Affiche appelant à la recolonisation de Gaza, Jérusalem, juin 2025
Une contestation interne… mais pas un tournant historique
La fronde croissante contre Benyamin Netanyahou a pu laisser croire à un basculement dans l’opinion israélienne. Certains y ont vu les prémices d’un rejet de la politique d’anéantissement menée à Gaza. En réalité, on en est loin.
Les derniers mois ont montré, une fois encore, la détermination du gouvernement à poursuivre la stratégie mise en œuvre dans l’enclave palestinienne. La rupture unilatérale de la trêve avec le Hamas, le 18 mars 2025, a notamment révélé le peu d’intérêt accordé aux captifs du 7 octobre 2025 – alors même que leur libération demeure une aspiration centrale de la population.
Cette déconnexion a nourri un vent de contestation inédit. Le taux record de 20 % de désertions dans l’armée en est l’un des signes les plus marquants.
Des images inédites dans la rue
Le 5 janvier 2025, plusieurs centaines de manifestants se sont rassemblées devant le ministère de la Défense, non pas avec les photos des otages, mais avec celles d’enfants tués à Gaza. Une scène encore inimaginable quelques mois plus tôt.
Cette évolution, largement relayée dans les médias occidentaux, a contribué à installer l’idée d’un « réveil collectif » israélien. Des voix auparavant favorables à l’écrasement de Gaza – comme l’ancien ambassadeur Élie Barnavi – ont exprimé des regrets publics. Le 26 mai 2025, sur le plateau de C Ce Soir, il déclarait ainsi : « J’ai honte pour mon pays », alors qu’il prônait au début du conflit un « tapis de bombes » sur la bande de Gaza.
Le mythe du « retour du camp de la paix »
Un examen attentif du contexte montre toutefois que l’hypothèse d’un renouveau du « camp de la paix » est largement illusoire.
L’impopularité de la coalition au pouvoir ne signifie pas une réévaluation morale de la guerre. Le consensus autour d’un usage maximal de la force contre les Palestiniens demeure solide.
La réaction au discours de Yair Golan, figure de la gauche sioniste, en est l’illustration. Lorsqu’il affirma le 20 mai 2025 : « Un pays sain ne fait pas la guerre à des civils », il fut immédiatement accusé par Netanyahou de « calomnie antisémite », tandis que Benny Gantz l’accusait de « mettre en danger nos héros ».
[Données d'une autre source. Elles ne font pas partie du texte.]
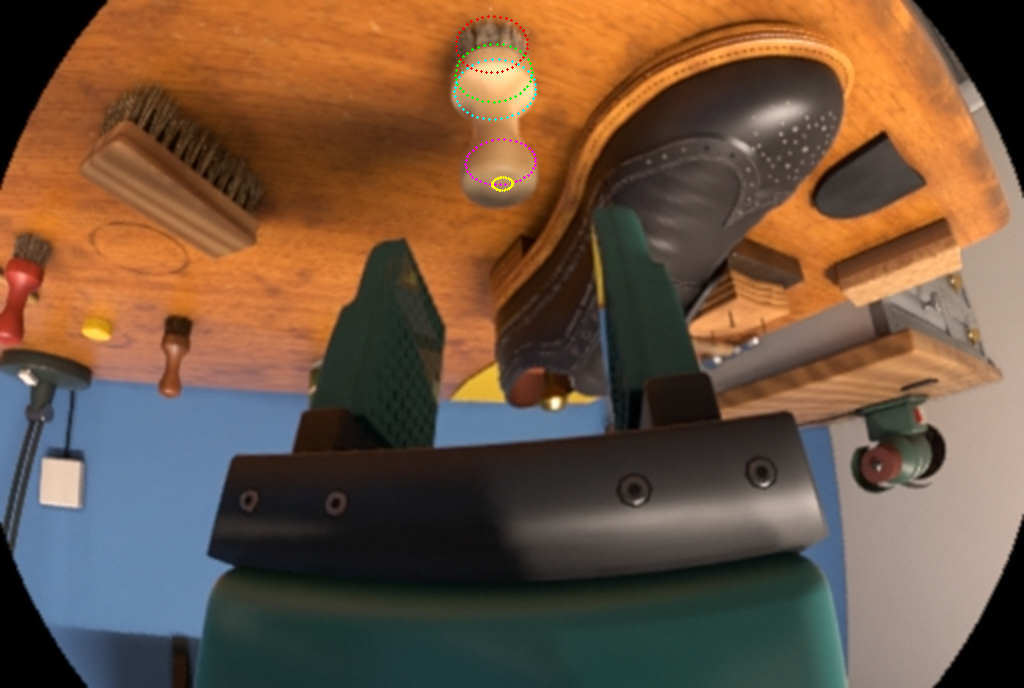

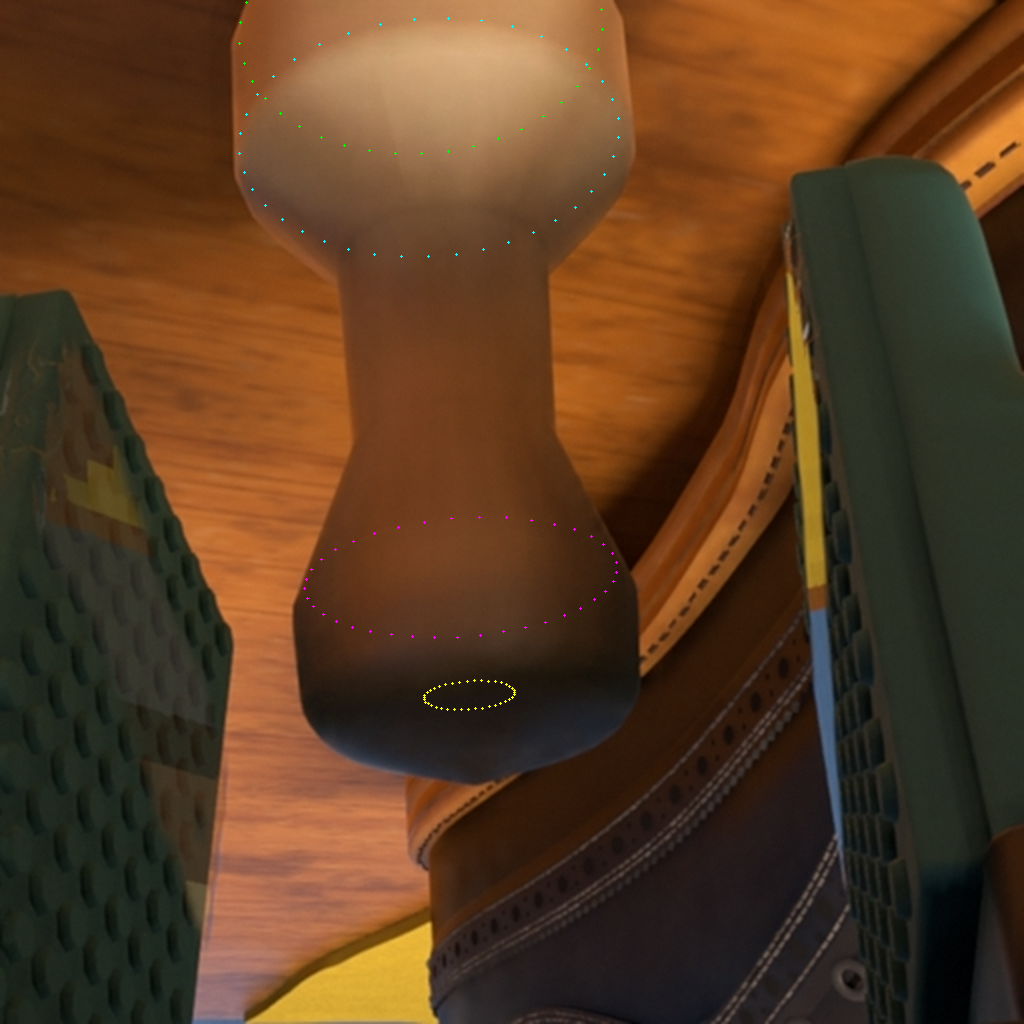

Une atmosphère de déshumanisation extrême
La déshumanisation des Palestiniens occupe une place centrale dans le discours politique et médiatique israélien. Les déclarations à caractère génocidaire se multiplient, y compris au sein des partis modérés. Lors d’une audition à la Knesset le 8 mai, la responsable humanitaire Sharon Shaul évoquait les civils gazaouis. Sa prise de parole a été accueillie par un rejet violent, le député Amit Halevi (Likoud) allant jusqu’à affirmer que les distinctions entre civils et combattants « n’existent plus ».
Les données issues de l’enquête menée par la Pennsylvania State University renforcent ce constat :
- 82 % des Juifs israéliens seraient favorables à l’expulsion des habitants de Gaza.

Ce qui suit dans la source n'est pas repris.